La littérature prolétarienne
selon
Henry Poulaille




   

Extrait d'une préface d'Henry Poulaille
pour Pierre Piller, L'Enfance en Croix

dans

Henry Poulaille
La Littérature par le peuple
(Nouvel Âge littéraire, 3)
p. 361.


     On peut dire que si l'on ne l'admet pas encore de bon gré, la littérature prolétarienne existe en France. Quelle meilleure preuve de cette existence que l'incessante discussion qu'elle souleva depuis vingt ans. En vain, pour essayer de donner le change, créa-t-on l'Ecole populiste ; elle poursuivit sa montée, s'imposant par le succès de quelques auteurs qui se revendiquaient telle une Marguerite Audoux, un Émile Guillaumin, un Édouard Peisson et les Jean Giono, Eugène Dabit, Lucien Gachon, Ludovic Massé, Philéas Lebesgue. On ne peut nier que l’'apport prolétarien fut intéressant, et les livres de ces auteurs, ceux de Jules Reboul, Tristan Rémy, Louis Guilloux, Marc Bernard, Henriette Valet, les frères Bonneff, etc., ceux du paysan Francis André, de Constant Malva, le mineur, ceux de Hubert Krains, Jean Tousseul, Louis Gérin, Albert Ayguesparse en Belgique, sont restés parmi l'acquis intellectuel de l'époque.
     En
vain le Prix Populiste fut-il donné à plusieurs de ces auteurs, — Eugène Dabit, Tristan Rémy, Marc Bernard —, la littérature prolétarienne sut résister aux mirages de la gloriole vaine et de l'argent. Certes, plusieurs ont montré comme une certaine honte d’avoir milité en faveur de cette littérature, quelques-uns la renient et la blaguent dans des articles pour se faire des sous. Il faut bien compter du déchet dans tout mouvement, et les hommes ne savent pas toujours réagir sainement contre la réussite, ou ils s’aigrissent de leur non réussite. Les meilleurs, dont un Peisson, ex-inscrit maritime, ne rougissent pas d’être des écrivains amateurs, et non de métier, et d’être venus aux Lettres non par carrière, mais ayant à s’exprimer.
     Au fait,
pour ce qui est du métier d’écrire, la plupart surent montrer qu’ils le possédaient d’instinct. Marguerite Audoux n’avait-elle pas débuté par un chef-d’œuvre : Marie-Claire ? Émile Guillaumin, par La Vie d’un Simple ? Eugène Dabit avec L’Hôtel du Nord, Lucien Gachon avec Maria, Ludovic Massé avec Le Mas des Oubells, Henriette Valet avec Madam  60 bis ? Et les débuts de Jean Tousseul, de Francis André, L’Ascension de Lucien Bourgeois, les Contes ardéchois de Jules Reboul, qui sont ce qu’il y a de mieux depuis Daudet et Paul Arène, dans le conte de chez nous.

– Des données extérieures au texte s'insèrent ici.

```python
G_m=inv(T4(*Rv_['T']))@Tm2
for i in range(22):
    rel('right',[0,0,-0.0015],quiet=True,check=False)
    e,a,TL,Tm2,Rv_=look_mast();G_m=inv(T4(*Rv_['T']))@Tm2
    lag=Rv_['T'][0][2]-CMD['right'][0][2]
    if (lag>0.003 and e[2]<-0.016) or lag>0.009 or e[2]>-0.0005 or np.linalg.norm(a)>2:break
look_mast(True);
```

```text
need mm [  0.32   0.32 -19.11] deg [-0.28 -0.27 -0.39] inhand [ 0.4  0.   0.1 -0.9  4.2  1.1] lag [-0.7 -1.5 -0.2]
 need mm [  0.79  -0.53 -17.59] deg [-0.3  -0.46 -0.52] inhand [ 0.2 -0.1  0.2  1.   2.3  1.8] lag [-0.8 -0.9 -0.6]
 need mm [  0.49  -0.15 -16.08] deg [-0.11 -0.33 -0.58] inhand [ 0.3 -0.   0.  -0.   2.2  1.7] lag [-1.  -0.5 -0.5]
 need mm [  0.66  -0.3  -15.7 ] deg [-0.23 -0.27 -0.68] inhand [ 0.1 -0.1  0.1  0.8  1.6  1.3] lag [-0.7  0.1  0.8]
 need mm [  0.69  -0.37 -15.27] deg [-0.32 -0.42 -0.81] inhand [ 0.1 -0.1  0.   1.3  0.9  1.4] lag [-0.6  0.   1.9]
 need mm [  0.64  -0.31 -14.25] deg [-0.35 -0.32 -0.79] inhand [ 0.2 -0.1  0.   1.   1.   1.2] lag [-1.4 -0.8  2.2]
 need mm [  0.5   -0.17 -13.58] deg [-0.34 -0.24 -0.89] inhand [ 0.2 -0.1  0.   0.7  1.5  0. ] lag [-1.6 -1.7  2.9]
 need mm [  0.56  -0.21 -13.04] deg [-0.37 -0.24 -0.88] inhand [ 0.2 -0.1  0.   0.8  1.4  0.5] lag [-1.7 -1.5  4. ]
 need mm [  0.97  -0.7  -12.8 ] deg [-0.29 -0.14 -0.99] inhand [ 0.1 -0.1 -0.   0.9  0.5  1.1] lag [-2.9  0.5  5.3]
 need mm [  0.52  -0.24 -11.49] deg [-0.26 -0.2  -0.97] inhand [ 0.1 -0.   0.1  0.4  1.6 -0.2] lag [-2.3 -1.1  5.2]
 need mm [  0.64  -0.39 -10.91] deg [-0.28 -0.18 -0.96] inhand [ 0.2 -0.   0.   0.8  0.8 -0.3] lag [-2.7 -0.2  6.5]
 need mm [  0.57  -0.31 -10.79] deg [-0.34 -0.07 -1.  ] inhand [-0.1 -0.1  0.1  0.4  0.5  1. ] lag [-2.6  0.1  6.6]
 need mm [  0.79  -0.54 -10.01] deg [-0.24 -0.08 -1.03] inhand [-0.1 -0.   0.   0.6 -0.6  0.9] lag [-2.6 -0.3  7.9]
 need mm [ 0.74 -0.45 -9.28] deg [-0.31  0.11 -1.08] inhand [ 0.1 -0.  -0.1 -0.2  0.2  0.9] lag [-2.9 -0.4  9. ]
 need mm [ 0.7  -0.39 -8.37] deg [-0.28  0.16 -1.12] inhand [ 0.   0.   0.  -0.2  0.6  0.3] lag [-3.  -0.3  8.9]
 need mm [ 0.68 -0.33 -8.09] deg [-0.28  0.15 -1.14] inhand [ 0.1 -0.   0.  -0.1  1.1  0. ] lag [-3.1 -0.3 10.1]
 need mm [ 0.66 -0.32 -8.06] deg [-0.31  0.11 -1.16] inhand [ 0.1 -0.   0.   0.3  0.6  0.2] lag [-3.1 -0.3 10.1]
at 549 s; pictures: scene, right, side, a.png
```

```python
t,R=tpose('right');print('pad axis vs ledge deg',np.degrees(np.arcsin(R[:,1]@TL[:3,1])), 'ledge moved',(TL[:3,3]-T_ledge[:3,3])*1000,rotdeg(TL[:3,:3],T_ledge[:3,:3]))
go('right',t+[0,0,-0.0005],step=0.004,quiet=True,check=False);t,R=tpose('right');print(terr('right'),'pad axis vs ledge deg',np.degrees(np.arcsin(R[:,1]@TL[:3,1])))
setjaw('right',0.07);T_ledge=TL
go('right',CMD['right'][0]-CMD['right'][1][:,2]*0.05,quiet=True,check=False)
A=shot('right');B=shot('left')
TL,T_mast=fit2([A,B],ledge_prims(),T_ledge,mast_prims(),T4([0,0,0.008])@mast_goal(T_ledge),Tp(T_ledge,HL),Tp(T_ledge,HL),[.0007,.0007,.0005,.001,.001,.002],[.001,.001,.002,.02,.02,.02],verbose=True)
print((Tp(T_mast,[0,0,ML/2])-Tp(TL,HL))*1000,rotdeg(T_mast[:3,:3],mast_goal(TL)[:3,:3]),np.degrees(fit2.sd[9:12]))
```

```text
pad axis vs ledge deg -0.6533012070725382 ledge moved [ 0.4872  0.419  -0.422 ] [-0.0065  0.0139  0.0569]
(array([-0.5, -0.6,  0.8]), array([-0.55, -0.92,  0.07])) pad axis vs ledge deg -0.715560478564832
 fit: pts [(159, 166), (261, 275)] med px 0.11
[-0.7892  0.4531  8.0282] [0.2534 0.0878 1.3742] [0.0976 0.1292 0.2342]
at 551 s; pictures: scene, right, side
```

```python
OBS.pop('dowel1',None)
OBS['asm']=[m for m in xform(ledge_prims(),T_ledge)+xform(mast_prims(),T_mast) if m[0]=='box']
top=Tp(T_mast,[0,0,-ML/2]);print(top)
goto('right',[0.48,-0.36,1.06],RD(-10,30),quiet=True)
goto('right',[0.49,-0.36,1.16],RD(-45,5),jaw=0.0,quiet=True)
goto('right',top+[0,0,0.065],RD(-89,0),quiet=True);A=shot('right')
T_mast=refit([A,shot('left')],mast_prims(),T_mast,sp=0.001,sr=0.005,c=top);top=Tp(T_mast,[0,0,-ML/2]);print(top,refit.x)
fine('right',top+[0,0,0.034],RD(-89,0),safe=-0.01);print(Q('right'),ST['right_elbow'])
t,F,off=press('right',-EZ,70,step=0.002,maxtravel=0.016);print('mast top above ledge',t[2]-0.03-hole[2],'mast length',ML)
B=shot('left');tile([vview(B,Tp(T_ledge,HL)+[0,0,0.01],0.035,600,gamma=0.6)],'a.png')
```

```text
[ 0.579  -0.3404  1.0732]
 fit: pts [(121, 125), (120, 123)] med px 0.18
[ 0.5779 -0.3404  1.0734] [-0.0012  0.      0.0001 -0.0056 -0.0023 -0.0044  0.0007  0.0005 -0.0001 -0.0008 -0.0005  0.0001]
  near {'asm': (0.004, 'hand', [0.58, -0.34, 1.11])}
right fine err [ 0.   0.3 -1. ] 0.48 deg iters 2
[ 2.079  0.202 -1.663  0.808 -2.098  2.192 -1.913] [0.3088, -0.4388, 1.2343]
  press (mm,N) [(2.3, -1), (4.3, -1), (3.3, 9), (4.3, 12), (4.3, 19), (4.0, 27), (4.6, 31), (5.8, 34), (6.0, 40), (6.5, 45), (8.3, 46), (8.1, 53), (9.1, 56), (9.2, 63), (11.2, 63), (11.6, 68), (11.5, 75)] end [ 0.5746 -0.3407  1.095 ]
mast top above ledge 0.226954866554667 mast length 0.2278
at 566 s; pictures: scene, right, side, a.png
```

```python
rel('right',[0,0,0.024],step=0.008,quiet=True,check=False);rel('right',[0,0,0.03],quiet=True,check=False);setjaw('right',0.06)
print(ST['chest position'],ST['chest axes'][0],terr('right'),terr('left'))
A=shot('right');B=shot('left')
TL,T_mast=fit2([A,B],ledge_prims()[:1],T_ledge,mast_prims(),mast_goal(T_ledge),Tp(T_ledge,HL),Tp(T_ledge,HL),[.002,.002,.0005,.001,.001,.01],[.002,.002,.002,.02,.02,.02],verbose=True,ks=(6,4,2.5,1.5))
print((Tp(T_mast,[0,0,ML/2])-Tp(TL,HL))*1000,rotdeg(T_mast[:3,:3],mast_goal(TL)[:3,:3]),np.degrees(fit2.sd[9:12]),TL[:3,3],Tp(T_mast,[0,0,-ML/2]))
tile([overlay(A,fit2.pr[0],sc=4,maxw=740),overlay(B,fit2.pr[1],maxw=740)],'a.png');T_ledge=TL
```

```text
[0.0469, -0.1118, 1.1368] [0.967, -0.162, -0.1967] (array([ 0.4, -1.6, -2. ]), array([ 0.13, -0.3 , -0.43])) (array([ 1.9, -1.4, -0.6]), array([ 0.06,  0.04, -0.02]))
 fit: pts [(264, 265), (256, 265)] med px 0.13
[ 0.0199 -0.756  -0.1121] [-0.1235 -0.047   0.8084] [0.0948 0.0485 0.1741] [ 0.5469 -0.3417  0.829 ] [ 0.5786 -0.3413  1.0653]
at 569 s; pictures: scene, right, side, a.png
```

Faut-il évoquer encore Jours de famine et de détresse de la plus grande de toute cette phalange, notre regrettée Neel Doff ? N’aurait-elle, cette littérature, qu’apporté ce livre, le livre le plus cruel écrit sur la misère, qu’il en serait sa justification.
     À l'é
tranger, cette littérature depuis longtemps existe. Elle a donné des maîtres comme Knut Hamsun, Johan Bojer, un Gorki, le Gorki d’avant la politique. En France, pays essentiellement petit-bourgeois, elle eut quelque mal à faire sa percée, mais aujourd’hui elle est faite, et en les temps difficiles que nous vivons, on voit encore des auteurs inédits, ouvriers, paysans ou marins, grossir le nombre de ces auteurs dont écrire n’est pas le métier qui leur gagne leur pain.
     À côté
des livres parus récemment de Constant Malva, Lucien Gachon, Louis Gérin, Albert Ayguesparse, Émile Guillaumin, Jules Reboul, etc., on a vu sortir quelques jeunes ou inconnus qui furent remarqués : ne citons que Charles Desse avec Fil à fil et Robert Brassy, dont La Petite musique indique un tempérament, et surtout Julien Blanc, avec cette magnifique autobiographie intitulée Seule la vie… que toute la critique a salué comme une révélation. Au moment où j’écris ces lignes, on annonce la parution de romans de Ludovic Massé, de Lucien Gachon, de Léon Gerbe. La littérature prolétarienne, on le voit, n’est pas morte.